Starting Tuesday, over 1,000 graduate student instructors went on strike at the University of Michigan, after the Graduate Employee Organization (GEO) voted overwhelmingly to stage a walkout. Prior to the strike, over 1,800 graduate students signed an open letter outlining the GEO’s demands, which include completely online instruction, robust testing and contact tracing, a universal right to work remotely without documentation, rent freezes, emergency funds for students and the demilitarization of the campus.

Students voted to strike after administrators rejected the demands as not “financially feasible.” The strike immediately gathered strong support from students, staff and faculty—and typically thuggish threats of retaliation from the university administration. Yesterday, students voted to reject a sellout contract which met none of the demands in the open letter, but was nonetheless pushed by the American Federation of Teachers (AFT), with which the GEO is associated.

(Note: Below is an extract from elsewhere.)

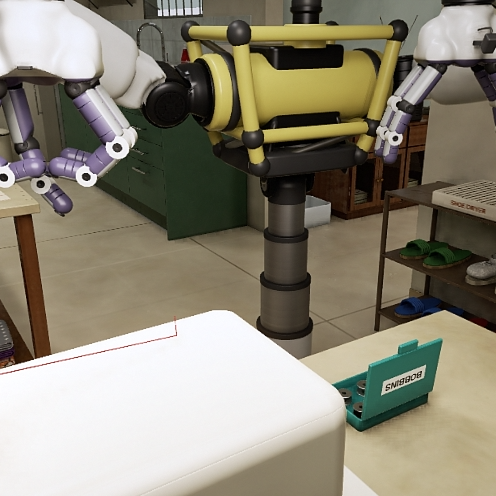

The situation at the University of Michigan reveals some of the challenges students face at universities across the country. The genuine opposition expressed by those who signed the open letter is at risk of being suppressed if it stays within the framework of the unions. AFSCME, the UC’s largest employee union, and the UAW, which represents student employees, have thoroughly exposed themselves as arms of management which will never fight for the interests of student workers. AFSCME has routinely negotiated poverty wages for its UC workers, kept workers on the job without a contract, allowed jobs to be subcontracted to outside companies to drive down wages and shut down strikes over the votes of its membership.

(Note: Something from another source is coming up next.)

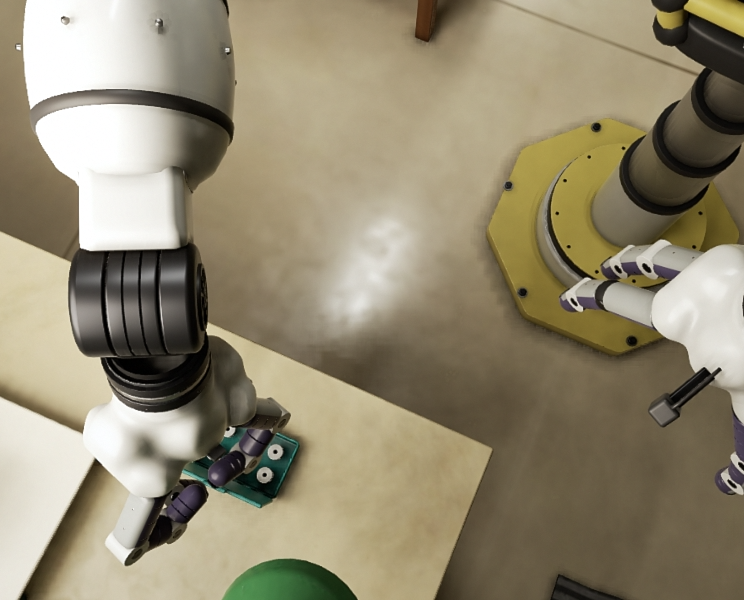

This spring, when graduate students at the UC Santa Cruz waged a nearly fourth-month wildcat strike demanding a cost of living adjustment (COLA), the UAW refused to come to the defense of fired graduate student workers, continued to enforce an anti-democratic no-strike clause and billed an Unfair Labor Practices (ULP) suit while biding time to shut down the strike. Seizing on the opportunity provided by the pandemic, the UAW bargaining team voted in June against even taking a vote on the ULP, in a cynical and contemptuous disregard for the democratic rights of the thousands who went on strike.

Students and workers must learn the lessons of these betrayals and take the fight against unsafe reopenings into their own hands. This mean, above all, building organizations which are answerable only to students, teachers and staff and capable of advancing their demands on the basis of genuine, independent scientific knowledge. A struggle for life or death will be lost by conciliatory appeals to the administrators and unions that answer to their masters in Sacramento and Washington D.C.

Working people must resist any pressure to adapt themselves to the racialist politics of the Democratic Party and its academic hangers-on. The UCSD open letter notes the “hugely disproportionate toll on people of color, migrants, and the incarcerated,” but casts these issues in academic, racialist terms, and makes no reference to the fundamental cause of these conditions, which is the oppression and exploitation of the working class under capitalism.

The struggle against school reopenings must not be isolated. The issues faced by students in San Diego are the same as those faced by their counterparts around the world. Workers and young people must link up with struggles at other universities, schools and workplaces, and direct the reopening of schools on a safe, scientific and genuinely democratic basis through the formation of independent rank-and-file safety committees.